Taiwan based leading steel plate manufacturer Kao Hsing Chang Iron&Steel Corp (KHC) is to discuss the building of a new hot rolled plates plant in Pignan Industrial Zone, South Taiwan, at interim shareholders meeting tomorrow.
To finance the proposed project, KHC is to rise $49.66 million will be raised via private equity placement and has also invited Taiwan's largest steel maker China Steel Corporation (CSC) to participate in the project. Although an evaluation team was created by CSC to conduct a feasibility study about the project, it seems that CSC is very hesitant about the participation in this project. The main reason for this reluctance is an issue of feedstock supplies.
Even though, CSC has invested into Wakayama plant, a joint venture with Japanese Sumatimo to ensure the regular supplies of slabs for its Kaohsiung based HRC producing subsidiary, CSC is still facing slab shortage.
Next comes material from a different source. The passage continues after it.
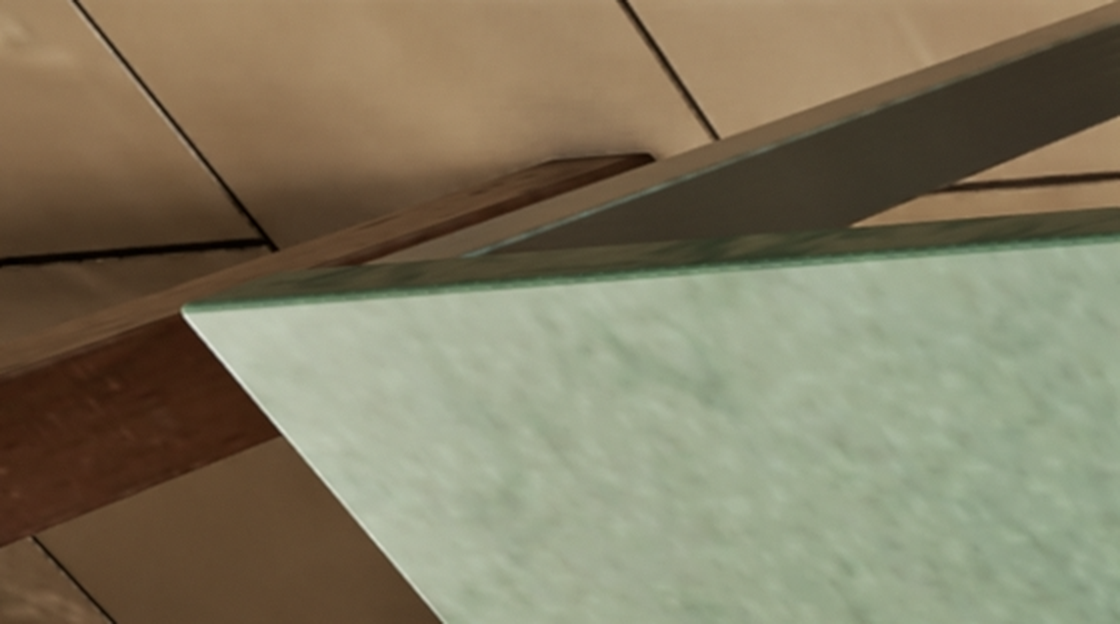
As a result, a high rank CSC official stated that the company may consider participating in the project only if KHC ensures slab supplies.
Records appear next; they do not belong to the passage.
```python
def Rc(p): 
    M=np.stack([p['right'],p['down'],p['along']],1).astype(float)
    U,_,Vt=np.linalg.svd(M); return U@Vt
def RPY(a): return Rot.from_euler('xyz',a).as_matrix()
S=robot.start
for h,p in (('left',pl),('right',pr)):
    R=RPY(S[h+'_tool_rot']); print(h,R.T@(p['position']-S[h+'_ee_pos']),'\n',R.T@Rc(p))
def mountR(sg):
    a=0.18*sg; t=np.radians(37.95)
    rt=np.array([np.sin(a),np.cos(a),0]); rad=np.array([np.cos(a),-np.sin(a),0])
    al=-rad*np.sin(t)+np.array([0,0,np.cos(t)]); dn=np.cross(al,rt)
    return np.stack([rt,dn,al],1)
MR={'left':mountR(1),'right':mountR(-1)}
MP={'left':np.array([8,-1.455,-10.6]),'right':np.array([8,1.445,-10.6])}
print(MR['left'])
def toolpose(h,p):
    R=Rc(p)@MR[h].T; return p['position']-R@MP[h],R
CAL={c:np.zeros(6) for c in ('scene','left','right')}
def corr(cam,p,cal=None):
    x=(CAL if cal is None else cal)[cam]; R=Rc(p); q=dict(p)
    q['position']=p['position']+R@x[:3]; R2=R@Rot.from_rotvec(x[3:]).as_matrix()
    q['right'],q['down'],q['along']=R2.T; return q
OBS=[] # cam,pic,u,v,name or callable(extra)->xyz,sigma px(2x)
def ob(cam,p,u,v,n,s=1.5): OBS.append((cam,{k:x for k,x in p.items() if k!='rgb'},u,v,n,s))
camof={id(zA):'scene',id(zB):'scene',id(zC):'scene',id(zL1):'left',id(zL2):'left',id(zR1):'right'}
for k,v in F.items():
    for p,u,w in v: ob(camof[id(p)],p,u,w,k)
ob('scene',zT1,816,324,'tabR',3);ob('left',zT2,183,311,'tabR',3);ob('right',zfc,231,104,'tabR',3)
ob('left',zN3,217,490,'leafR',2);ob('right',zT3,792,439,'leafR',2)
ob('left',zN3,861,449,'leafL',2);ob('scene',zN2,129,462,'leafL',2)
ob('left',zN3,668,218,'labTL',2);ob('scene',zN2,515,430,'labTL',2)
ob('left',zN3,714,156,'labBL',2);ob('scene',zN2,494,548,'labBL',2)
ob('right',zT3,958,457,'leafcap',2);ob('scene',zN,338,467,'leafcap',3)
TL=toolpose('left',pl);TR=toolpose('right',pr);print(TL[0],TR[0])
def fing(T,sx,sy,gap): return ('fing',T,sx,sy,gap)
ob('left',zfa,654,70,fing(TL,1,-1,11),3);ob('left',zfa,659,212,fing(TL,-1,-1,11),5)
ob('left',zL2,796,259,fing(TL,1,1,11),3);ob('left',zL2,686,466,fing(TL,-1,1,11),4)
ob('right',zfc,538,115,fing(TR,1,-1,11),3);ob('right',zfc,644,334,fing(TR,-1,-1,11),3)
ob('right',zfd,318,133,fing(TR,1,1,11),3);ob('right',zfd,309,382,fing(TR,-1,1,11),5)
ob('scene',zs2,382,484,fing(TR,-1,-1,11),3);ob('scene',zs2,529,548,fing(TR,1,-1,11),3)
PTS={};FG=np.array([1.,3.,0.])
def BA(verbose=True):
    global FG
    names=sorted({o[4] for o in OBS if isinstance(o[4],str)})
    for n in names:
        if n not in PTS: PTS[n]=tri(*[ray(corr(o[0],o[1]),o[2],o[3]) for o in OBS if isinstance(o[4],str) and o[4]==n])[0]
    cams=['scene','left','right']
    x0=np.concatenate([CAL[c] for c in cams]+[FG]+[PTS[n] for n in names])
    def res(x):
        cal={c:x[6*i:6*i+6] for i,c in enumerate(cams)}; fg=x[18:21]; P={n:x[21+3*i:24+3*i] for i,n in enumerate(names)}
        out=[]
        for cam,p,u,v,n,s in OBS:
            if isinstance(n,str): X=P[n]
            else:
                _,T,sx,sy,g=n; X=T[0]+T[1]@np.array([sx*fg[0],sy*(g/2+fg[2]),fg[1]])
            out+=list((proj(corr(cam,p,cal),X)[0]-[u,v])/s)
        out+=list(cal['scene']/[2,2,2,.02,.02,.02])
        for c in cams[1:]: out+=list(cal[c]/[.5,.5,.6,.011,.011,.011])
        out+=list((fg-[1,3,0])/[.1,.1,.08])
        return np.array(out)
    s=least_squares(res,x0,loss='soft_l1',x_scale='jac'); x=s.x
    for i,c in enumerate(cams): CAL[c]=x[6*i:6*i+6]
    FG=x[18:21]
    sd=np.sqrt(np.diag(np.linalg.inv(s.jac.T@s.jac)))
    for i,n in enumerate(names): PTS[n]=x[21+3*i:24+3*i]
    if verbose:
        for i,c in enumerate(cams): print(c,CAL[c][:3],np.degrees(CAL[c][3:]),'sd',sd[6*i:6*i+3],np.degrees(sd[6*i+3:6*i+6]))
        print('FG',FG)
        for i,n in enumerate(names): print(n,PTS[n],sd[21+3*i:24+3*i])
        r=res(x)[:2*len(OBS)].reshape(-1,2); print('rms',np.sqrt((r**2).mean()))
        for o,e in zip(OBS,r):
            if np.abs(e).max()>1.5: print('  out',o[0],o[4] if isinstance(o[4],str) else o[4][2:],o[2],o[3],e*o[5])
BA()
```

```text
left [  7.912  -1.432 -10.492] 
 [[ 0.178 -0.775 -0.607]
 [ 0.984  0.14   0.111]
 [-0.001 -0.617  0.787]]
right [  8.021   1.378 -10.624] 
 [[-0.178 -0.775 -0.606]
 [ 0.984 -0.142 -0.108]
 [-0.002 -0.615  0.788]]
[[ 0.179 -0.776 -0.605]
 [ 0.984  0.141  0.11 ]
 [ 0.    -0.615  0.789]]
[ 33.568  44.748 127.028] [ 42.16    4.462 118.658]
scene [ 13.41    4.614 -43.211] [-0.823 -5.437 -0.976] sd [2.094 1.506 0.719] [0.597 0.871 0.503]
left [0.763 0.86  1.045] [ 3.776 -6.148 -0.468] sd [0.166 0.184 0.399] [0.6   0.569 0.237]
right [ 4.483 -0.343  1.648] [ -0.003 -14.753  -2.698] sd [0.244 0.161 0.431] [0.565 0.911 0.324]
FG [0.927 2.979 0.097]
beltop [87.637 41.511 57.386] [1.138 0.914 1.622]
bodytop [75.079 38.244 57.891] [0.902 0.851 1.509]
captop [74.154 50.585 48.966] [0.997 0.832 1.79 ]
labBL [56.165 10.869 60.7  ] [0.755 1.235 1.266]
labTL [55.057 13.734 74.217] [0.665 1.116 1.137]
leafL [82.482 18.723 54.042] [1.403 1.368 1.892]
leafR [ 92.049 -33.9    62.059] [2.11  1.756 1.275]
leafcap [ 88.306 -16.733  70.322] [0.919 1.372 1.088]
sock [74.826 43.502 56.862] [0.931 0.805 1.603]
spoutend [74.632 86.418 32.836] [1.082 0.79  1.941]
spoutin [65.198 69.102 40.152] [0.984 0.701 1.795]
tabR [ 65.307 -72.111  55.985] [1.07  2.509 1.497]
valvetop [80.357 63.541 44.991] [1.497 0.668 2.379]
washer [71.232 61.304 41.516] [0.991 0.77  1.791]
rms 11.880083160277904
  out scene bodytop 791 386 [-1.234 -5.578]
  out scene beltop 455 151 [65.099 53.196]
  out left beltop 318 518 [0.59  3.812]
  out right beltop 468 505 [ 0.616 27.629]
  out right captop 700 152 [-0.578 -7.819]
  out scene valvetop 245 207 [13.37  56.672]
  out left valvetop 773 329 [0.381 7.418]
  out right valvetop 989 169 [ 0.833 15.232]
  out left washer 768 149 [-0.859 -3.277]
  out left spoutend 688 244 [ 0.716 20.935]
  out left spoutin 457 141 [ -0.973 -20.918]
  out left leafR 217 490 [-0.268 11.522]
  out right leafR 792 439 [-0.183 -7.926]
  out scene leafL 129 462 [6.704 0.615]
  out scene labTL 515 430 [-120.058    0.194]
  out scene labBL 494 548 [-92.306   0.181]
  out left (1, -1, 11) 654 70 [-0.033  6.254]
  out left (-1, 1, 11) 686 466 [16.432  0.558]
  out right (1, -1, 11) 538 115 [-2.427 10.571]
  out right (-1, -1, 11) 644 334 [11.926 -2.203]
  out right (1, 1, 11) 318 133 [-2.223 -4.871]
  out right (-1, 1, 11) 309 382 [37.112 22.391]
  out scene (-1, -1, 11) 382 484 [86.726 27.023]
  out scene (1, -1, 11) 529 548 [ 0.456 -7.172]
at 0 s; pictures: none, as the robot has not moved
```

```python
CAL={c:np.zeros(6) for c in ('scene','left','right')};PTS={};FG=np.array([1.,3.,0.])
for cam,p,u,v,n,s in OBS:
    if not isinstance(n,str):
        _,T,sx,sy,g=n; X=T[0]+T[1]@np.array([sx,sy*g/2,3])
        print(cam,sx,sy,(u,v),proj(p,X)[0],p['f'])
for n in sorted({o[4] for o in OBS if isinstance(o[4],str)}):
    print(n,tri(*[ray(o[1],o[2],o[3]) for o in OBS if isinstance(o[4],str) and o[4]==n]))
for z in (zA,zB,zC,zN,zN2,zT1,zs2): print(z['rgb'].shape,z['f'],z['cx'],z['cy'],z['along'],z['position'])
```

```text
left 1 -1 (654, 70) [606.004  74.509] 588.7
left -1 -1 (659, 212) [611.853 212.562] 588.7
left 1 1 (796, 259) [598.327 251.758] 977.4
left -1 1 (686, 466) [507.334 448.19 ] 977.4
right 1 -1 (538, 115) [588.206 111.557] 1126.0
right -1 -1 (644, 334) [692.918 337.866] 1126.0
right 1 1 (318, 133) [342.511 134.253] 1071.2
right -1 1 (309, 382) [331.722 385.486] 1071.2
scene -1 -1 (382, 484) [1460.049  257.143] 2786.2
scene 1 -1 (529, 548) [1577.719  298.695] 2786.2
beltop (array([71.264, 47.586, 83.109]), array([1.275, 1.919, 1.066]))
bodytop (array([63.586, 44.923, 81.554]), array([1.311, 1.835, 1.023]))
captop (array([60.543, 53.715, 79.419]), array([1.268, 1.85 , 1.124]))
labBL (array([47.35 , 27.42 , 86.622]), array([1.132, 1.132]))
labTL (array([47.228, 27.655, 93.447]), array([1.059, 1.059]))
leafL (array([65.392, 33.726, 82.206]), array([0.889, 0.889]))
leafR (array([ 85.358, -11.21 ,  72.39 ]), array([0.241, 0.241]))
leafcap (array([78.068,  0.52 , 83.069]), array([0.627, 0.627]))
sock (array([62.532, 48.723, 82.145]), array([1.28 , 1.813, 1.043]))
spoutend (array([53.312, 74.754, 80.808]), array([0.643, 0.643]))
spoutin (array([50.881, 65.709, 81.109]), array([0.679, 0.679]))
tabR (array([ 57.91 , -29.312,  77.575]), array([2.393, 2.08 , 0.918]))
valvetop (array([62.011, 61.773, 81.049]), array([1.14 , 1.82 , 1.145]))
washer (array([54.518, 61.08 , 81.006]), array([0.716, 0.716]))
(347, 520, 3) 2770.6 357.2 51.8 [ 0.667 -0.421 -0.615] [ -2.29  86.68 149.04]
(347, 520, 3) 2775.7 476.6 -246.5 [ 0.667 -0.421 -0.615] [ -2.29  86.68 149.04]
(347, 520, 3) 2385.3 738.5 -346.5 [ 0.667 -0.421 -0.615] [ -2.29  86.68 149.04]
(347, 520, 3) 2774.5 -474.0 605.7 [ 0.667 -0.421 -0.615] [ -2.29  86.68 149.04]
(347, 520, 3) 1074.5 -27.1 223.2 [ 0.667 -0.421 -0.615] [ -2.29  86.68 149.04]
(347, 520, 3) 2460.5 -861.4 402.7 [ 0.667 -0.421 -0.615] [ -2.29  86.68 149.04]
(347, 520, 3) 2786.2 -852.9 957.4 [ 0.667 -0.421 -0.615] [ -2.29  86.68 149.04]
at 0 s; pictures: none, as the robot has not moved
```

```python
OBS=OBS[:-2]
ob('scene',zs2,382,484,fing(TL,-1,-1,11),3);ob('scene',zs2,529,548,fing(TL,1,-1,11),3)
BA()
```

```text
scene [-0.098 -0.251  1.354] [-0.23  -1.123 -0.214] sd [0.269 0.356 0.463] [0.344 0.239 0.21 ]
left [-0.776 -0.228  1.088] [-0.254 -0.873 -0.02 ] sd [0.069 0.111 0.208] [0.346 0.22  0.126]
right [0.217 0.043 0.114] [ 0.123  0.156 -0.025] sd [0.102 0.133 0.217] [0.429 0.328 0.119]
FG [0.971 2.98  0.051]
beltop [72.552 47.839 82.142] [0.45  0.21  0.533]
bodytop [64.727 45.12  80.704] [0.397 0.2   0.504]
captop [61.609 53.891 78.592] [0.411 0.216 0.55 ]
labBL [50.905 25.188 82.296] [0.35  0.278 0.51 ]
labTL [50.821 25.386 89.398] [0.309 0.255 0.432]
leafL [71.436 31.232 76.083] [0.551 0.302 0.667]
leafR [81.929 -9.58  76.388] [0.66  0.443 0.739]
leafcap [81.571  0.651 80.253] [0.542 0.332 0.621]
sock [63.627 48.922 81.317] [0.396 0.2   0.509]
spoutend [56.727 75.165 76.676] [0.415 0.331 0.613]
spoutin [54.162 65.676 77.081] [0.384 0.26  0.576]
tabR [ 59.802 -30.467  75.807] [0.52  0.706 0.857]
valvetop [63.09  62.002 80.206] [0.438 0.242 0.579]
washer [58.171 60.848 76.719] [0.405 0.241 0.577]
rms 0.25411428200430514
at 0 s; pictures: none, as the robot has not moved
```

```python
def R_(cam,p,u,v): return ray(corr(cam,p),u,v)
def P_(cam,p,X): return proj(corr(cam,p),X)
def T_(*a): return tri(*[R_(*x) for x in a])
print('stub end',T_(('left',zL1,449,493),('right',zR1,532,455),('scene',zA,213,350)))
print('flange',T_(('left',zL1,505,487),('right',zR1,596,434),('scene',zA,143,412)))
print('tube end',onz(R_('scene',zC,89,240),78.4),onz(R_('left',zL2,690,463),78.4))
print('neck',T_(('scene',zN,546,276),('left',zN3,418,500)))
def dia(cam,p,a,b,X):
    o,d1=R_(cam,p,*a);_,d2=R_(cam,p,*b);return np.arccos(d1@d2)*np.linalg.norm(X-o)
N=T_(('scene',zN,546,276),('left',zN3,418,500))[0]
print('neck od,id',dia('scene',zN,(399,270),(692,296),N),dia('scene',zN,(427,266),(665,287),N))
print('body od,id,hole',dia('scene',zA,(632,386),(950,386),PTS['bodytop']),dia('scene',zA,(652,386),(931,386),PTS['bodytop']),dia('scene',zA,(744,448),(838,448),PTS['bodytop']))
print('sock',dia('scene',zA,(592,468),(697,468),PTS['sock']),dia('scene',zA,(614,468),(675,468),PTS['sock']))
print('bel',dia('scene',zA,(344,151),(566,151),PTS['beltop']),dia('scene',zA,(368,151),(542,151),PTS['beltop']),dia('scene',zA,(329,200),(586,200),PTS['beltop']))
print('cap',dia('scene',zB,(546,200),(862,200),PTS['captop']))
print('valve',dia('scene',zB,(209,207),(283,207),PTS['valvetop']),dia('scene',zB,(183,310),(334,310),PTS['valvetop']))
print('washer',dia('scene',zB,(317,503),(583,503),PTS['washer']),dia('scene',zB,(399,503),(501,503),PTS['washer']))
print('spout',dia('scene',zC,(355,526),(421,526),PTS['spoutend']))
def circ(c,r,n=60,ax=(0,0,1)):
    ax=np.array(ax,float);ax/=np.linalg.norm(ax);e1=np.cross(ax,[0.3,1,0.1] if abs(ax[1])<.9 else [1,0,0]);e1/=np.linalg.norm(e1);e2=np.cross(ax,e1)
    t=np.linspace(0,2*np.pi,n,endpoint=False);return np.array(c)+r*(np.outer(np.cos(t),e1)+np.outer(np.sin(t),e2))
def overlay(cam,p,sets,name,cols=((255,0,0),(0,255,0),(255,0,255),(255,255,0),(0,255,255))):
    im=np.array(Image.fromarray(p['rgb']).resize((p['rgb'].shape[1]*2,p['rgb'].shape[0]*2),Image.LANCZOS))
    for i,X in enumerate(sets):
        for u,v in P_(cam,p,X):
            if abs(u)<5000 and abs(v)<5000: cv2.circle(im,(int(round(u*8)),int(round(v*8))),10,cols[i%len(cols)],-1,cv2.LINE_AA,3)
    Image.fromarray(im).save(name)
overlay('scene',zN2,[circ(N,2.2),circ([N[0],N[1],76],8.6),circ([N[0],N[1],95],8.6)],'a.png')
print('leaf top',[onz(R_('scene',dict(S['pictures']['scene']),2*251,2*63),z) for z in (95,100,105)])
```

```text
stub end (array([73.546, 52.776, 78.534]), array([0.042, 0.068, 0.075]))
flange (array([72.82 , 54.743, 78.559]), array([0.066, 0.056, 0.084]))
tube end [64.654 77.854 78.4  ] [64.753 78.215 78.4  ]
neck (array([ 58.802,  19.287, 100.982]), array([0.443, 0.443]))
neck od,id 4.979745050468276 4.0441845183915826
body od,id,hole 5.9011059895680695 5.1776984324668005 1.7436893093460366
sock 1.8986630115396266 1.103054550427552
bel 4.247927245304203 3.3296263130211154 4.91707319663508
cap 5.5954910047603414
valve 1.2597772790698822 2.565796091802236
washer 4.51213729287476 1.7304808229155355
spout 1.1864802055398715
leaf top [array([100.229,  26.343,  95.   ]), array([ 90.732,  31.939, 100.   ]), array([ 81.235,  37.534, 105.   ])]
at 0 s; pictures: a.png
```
Meanwhile , import of raw material from mainland China is very unadvantageous as import will be charged 25% customs duty which is equal to the profit margin of the proposed plant.
Under such condition, KHC's new mill may suffer a large slab shortage, unless CSC could help it finding a long-term supplier
Due to rising demand for plates, KHC decided to set up a $231.78 million-worth plant to participate in steel plate industry.